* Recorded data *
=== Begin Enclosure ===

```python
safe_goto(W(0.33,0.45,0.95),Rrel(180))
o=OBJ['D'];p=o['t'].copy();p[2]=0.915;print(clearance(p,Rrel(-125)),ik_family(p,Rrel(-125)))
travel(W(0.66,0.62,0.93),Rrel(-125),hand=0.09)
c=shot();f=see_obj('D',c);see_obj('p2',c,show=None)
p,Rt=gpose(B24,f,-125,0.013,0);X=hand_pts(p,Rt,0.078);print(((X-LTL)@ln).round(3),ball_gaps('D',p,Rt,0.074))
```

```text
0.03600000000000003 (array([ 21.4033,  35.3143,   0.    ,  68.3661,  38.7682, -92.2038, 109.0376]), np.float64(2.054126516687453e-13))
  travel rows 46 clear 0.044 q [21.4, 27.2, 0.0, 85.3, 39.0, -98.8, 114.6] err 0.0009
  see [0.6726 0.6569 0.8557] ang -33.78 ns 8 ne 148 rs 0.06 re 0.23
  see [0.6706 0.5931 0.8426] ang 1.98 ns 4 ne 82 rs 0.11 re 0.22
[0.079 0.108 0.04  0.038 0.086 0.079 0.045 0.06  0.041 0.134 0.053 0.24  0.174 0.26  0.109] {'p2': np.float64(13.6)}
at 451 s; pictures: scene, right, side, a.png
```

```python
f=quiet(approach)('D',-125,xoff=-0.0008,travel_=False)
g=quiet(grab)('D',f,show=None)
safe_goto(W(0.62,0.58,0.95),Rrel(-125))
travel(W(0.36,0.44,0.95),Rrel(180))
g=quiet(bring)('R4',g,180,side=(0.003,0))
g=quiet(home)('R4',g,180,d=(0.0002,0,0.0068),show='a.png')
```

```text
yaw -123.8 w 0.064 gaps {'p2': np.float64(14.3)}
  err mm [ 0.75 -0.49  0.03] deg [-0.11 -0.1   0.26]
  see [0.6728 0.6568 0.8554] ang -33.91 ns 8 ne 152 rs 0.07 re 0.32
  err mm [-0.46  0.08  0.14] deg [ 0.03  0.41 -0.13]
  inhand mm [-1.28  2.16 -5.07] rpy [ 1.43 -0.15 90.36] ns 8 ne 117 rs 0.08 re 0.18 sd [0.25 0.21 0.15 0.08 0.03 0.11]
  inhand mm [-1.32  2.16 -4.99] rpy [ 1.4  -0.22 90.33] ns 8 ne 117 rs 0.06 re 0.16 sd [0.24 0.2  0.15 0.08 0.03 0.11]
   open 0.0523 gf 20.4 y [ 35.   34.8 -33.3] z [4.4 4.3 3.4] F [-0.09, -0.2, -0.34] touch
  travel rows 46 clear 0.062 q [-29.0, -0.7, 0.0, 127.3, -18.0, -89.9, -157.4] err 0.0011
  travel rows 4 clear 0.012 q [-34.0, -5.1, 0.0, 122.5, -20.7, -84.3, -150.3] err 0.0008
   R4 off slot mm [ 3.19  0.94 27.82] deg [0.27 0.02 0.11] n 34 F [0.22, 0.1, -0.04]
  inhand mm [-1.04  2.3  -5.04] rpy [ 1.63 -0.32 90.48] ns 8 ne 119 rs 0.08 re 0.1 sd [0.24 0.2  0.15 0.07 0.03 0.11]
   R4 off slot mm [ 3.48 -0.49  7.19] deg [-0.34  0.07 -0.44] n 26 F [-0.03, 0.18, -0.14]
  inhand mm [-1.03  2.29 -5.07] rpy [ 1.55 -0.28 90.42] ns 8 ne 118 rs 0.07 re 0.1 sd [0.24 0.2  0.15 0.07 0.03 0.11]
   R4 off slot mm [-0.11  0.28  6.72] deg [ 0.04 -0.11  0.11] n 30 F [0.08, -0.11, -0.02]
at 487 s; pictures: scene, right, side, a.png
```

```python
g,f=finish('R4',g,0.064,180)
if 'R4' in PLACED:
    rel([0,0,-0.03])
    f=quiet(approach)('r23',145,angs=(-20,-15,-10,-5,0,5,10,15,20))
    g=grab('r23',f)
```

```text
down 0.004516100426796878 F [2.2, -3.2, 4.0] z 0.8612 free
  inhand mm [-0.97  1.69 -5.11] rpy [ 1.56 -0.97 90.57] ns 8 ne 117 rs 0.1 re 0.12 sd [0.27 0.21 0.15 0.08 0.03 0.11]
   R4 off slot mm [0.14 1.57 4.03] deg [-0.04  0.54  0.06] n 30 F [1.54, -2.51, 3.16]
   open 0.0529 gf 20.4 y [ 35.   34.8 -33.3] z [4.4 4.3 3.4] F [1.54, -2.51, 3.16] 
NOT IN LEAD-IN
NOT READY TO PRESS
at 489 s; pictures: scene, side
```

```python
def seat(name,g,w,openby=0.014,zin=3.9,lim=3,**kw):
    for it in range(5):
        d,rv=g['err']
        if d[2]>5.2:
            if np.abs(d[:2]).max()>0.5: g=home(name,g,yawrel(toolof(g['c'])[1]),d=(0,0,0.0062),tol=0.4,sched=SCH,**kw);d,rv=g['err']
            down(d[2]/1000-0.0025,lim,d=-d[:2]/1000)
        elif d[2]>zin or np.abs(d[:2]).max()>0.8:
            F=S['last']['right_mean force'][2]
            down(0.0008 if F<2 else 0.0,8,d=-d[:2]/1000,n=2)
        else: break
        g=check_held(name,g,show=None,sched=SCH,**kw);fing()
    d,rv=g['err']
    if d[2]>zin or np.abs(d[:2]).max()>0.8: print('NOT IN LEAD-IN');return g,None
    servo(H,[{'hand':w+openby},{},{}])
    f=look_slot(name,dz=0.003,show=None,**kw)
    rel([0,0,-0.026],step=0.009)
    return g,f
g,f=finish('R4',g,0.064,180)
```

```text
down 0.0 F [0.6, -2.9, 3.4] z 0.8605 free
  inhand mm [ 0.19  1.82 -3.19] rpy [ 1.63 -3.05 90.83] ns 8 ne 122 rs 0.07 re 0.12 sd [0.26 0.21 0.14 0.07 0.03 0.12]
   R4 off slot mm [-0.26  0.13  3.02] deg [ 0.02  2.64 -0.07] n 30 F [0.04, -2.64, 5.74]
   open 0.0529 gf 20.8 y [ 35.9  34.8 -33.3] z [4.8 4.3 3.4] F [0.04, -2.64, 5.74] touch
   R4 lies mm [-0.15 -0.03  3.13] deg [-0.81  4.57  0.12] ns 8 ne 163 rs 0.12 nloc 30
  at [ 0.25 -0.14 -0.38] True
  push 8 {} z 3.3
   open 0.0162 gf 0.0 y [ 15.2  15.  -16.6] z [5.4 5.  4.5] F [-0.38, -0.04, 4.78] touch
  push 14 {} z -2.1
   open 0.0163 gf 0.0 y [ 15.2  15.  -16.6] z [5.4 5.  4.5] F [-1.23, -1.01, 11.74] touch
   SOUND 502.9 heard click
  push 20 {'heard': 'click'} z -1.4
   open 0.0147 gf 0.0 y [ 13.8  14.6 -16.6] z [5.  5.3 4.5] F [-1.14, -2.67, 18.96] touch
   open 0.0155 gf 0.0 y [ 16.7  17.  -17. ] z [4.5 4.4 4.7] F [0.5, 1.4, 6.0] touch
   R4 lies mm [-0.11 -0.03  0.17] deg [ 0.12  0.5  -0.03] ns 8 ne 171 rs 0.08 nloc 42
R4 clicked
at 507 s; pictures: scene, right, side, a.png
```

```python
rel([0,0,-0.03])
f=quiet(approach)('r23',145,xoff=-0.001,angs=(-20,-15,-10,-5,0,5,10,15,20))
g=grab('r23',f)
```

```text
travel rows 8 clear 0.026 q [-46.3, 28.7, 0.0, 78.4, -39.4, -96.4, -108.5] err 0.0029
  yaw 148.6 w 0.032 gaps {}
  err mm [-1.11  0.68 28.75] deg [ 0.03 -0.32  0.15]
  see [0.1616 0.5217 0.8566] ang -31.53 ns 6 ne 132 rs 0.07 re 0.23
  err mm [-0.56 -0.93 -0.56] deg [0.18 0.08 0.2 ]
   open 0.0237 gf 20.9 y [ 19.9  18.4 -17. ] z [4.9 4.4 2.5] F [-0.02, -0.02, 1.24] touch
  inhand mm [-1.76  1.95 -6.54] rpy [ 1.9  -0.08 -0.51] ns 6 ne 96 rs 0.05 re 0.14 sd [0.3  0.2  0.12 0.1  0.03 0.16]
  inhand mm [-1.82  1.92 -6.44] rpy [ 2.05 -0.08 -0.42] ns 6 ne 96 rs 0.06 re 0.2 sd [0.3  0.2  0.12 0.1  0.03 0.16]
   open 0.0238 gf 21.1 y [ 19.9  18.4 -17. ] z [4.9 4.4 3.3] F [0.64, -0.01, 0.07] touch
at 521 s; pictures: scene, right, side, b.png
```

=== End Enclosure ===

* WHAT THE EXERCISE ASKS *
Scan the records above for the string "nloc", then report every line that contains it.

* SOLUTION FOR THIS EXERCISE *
   R4 lies mm [-0.15 -0.03  3.13] deg [-0.81  4.57  0.12] ns 8 ne 163 rs 0.12 nloc 30
   R4 lies mm [-0.11 -0.03  0.17] deg [ 0.12  0.5  -0.03] ns 8 ne 171 rs 0.08 nloc 42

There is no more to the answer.